Op de afdeling chirurgie zocht De Cock wederom de receptie op. De receptiemedewerkster zat aan de telefoon en gebaarde hem dat ze even het telefoontje af moest maken. Voor zover De Cock het gesprek kon volgen, probeerde de medewerkster een afspraak met de beller te maken, maar die had blijkbaar een nogal drukke agenda. Na een paar vruchteloze pogingen om tot een geschikte datum te komen, had de vrouw achter de receptie er ineens genoeg van.
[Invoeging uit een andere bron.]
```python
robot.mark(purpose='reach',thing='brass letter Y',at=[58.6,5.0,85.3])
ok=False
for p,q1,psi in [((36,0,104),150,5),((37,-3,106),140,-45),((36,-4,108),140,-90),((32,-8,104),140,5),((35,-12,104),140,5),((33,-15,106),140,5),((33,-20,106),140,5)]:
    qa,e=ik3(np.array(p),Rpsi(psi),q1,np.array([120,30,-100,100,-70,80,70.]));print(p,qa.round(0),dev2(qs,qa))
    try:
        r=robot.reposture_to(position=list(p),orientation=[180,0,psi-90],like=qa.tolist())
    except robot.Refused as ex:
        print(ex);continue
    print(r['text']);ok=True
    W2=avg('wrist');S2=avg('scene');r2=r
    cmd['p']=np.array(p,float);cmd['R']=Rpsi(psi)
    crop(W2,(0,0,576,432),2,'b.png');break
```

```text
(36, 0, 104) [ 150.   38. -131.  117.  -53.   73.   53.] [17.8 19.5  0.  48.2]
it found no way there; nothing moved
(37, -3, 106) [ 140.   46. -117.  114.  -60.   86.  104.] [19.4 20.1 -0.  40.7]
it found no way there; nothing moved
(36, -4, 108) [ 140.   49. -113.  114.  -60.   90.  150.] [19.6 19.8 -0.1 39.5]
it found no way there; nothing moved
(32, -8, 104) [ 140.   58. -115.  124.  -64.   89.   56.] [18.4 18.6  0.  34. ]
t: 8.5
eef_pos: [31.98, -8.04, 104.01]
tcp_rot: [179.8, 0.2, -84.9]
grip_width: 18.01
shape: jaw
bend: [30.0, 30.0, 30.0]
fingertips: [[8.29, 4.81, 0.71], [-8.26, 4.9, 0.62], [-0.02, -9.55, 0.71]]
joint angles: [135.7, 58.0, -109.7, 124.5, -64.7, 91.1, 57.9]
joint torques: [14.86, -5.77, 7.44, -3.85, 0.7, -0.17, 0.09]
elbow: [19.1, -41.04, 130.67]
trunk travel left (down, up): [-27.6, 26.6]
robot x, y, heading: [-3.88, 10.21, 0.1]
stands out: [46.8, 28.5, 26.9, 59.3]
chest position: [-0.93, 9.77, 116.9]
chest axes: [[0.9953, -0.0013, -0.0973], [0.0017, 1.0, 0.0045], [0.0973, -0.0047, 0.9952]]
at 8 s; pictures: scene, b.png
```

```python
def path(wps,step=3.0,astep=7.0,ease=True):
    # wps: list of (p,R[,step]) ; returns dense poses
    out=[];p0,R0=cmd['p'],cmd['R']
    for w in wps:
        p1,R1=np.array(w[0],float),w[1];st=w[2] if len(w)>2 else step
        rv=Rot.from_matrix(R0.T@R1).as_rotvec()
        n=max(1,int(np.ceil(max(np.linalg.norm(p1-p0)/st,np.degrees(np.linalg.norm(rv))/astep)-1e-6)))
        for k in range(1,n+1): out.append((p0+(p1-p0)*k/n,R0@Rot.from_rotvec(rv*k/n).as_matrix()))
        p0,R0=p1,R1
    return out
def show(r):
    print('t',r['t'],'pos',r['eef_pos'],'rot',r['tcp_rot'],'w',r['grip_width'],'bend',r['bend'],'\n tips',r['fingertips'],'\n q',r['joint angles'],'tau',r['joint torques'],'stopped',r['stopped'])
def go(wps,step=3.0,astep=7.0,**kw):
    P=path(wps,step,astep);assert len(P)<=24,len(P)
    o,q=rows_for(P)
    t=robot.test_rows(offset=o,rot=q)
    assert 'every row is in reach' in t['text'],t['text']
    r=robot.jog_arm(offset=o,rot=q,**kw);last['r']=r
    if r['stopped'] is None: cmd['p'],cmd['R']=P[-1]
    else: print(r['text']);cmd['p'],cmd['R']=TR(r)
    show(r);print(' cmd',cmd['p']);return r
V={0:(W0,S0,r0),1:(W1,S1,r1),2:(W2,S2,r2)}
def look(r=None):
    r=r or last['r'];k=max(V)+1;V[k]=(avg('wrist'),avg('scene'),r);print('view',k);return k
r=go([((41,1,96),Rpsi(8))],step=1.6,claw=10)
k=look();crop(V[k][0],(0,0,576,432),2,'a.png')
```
‘Als u geen tijd heeft voor het onderzoek, dan wacht u toch gewoon tot het te laat is.’

De Cock schoot in de lach, maar draaide zich weg, omdat hij het niet gepast vond dat hij stond mee te luisteren. Maar de uitval van de vrouw had resultaat opgeleverd.

‘Maandag 10 uur 30. Staat genoteerd. Goedemorgen.’ Ze brak het gesprek af en keek met twee vermoeide ogen op naar De Cock. ‘En u?’

De Cock toonde zijn pasje. ‘De Cock, met ceeooceekaa. Ik ben op zoek naar de heer Keesing.’

De vrouw keek op een computerscherm. ‘Kamer 14. Hier meteen rechtsaf, tweede deur van de hoek.’